Open SergeyTokarevHYS opened 1 year ago

SergeyTokarevHYS commented 1 year ago

I try to pass the arguments that are listed in the documentation, but I get nowhere.

handler = StdOutCallbackHandler() llm = CTransformers(model='TheBloke/MPT-7B-Instruct-GGML',model_file='mpt-7b-instruct.ggmlv3.q4_0.bin' , model_type='mpt',config={"stream":True, "max_new_tokens":256, "threads":6}, callbacks=[StreamingStdOutCallbackHandler()] ) llm(PROMPT_FOR_GENERATION_FORMAT.format(context=content, query=query)) but it looks not working. It does not return a generator. instead it returns a string. The model takes an extremely long time to think before it starts to print and the response speed is about the same as without the stream.
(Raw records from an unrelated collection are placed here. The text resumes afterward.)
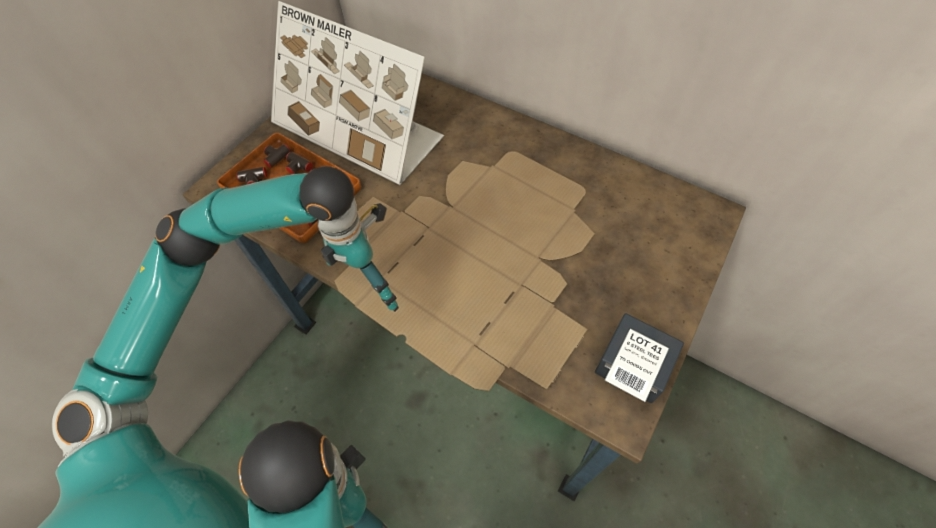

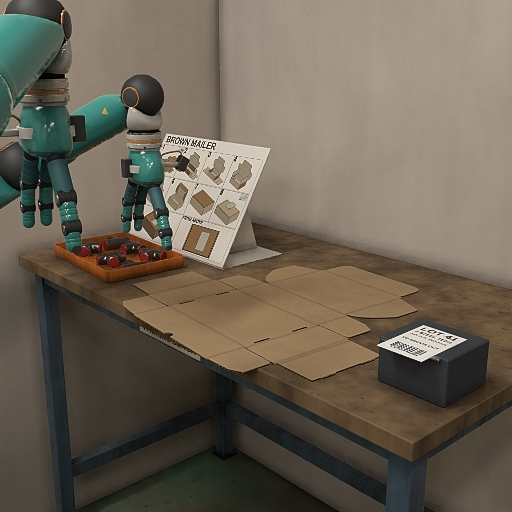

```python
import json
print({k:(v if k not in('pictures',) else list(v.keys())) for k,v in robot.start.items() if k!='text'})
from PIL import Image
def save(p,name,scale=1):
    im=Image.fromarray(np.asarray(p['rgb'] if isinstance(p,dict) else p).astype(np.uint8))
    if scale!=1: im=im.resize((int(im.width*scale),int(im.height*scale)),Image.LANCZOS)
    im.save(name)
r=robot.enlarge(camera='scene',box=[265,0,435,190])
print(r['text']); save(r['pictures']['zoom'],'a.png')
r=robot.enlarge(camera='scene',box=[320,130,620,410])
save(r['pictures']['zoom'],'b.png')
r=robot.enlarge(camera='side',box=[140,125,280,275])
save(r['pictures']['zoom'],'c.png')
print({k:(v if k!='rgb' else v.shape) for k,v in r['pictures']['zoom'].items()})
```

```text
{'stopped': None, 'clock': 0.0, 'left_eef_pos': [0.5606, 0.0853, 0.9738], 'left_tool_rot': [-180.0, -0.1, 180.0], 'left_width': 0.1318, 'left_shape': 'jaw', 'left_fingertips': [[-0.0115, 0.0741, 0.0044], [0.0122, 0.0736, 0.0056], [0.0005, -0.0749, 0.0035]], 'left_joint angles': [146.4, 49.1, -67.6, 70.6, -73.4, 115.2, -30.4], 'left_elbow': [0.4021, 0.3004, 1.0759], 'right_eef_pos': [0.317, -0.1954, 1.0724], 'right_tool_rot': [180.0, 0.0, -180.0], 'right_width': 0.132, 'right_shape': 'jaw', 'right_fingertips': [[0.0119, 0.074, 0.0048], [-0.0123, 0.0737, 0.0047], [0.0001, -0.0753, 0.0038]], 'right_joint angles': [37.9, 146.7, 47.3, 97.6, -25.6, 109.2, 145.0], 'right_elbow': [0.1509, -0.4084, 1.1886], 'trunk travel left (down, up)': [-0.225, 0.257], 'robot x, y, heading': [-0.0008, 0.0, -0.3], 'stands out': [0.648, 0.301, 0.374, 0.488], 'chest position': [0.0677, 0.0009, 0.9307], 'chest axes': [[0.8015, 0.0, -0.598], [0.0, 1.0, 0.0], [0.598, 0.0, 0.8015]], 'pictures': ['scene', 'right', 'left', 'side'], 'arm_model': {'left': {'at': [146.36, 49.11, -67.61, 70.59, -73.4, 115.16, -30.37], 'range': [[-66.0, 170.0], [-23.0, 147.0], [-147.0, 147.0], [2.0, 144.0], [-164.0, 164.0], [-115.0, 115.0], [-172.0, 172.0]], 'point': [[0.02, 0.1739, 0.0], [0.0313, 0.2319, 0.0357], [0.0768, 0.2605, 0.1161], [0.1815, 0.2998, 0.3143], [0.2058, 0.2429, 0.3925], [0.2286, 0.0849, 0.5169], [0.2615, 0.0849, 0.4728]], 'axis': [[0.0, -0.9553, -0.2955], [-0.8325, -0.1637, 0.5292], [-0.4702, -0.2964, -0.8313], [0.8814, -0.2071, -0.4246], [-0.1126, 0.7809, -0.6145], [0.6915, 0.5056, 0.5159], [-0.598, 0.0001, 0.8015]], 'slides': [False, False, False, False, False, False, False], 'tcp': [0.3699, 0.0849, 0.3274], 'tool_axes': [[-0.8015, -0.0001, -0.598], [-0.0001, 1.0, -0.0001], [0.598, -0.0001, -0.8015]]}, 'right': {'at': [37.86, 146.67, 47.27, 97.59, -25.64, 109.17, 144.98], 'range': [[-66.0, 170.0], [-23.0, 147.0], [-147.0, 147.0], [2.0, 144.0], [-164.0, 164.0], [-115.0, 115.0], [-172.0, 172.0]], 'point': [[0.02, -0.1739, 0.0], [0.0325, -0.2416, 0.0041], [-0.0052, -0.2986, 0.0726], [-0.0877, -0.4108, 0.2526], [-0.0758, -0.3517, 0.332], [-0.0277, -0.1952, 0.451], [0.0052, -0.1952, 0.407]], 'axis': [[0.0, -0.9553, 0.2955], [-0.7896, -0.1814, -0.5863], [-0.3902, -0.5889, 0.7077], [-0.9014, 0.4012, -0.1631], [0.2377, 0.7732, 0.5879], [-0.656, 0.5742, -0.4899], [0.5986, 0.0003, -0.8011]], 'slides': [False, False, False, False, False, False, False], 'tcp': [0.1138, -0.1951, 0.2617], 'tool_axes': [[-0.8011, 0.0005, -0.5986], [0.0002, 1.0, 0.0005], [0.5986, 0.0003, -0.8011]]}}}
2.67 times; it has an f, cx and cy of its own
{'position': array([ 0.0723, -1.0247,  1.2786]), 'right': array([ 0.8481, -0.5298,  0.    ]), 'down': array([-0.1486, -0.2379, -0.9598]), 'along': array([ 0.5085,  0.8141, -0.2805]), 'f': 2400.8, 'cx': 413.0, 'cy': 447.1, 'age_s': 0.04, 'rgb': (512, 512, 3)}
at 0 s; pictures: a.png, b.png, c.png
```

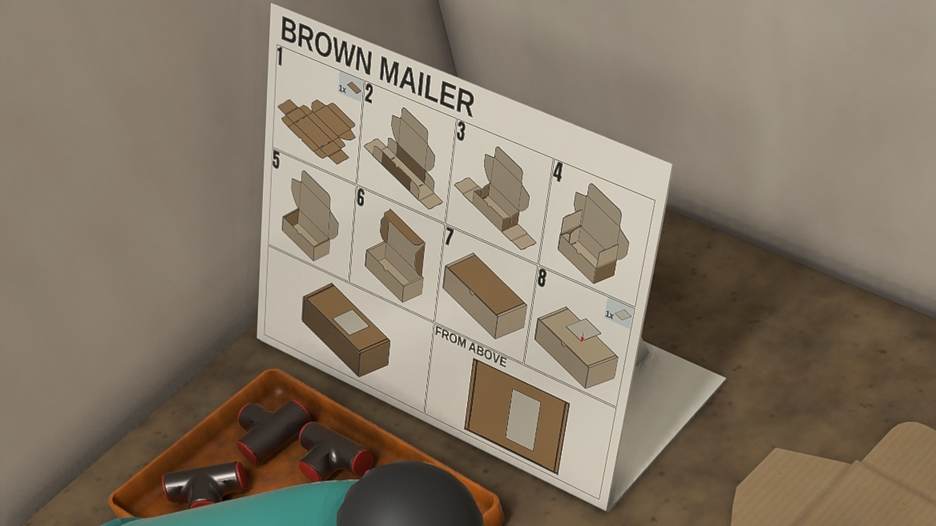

marella commented 1 year ago

LangChain LLMs must return a str (see method signature), so it won't return a generator because other LangChain modules that expect a str will break if they get a generator object. But the callbacks=[StreamingStdOutCallbackHandler()] should work and print text as it gets generated token by token.

There is a stream() method some LLMs have (see this) which returns a generator but this is an experimental feature so I didn't add it to the CTransformers class.

It is possible to get a generator using the core library without LangChain:

from ctransformers import AutoModelForCausalLM

llm = AutoModelForCausalLM.from_pretrained('marella/gpt-2-ggml')

for chunk in llm('AI is going to', stream=True):
    print(chunk, end='', flush=True)

But if you want to use it with only LangChain, I can send a PR to add the stream() method to the CTransformers class in LangChain.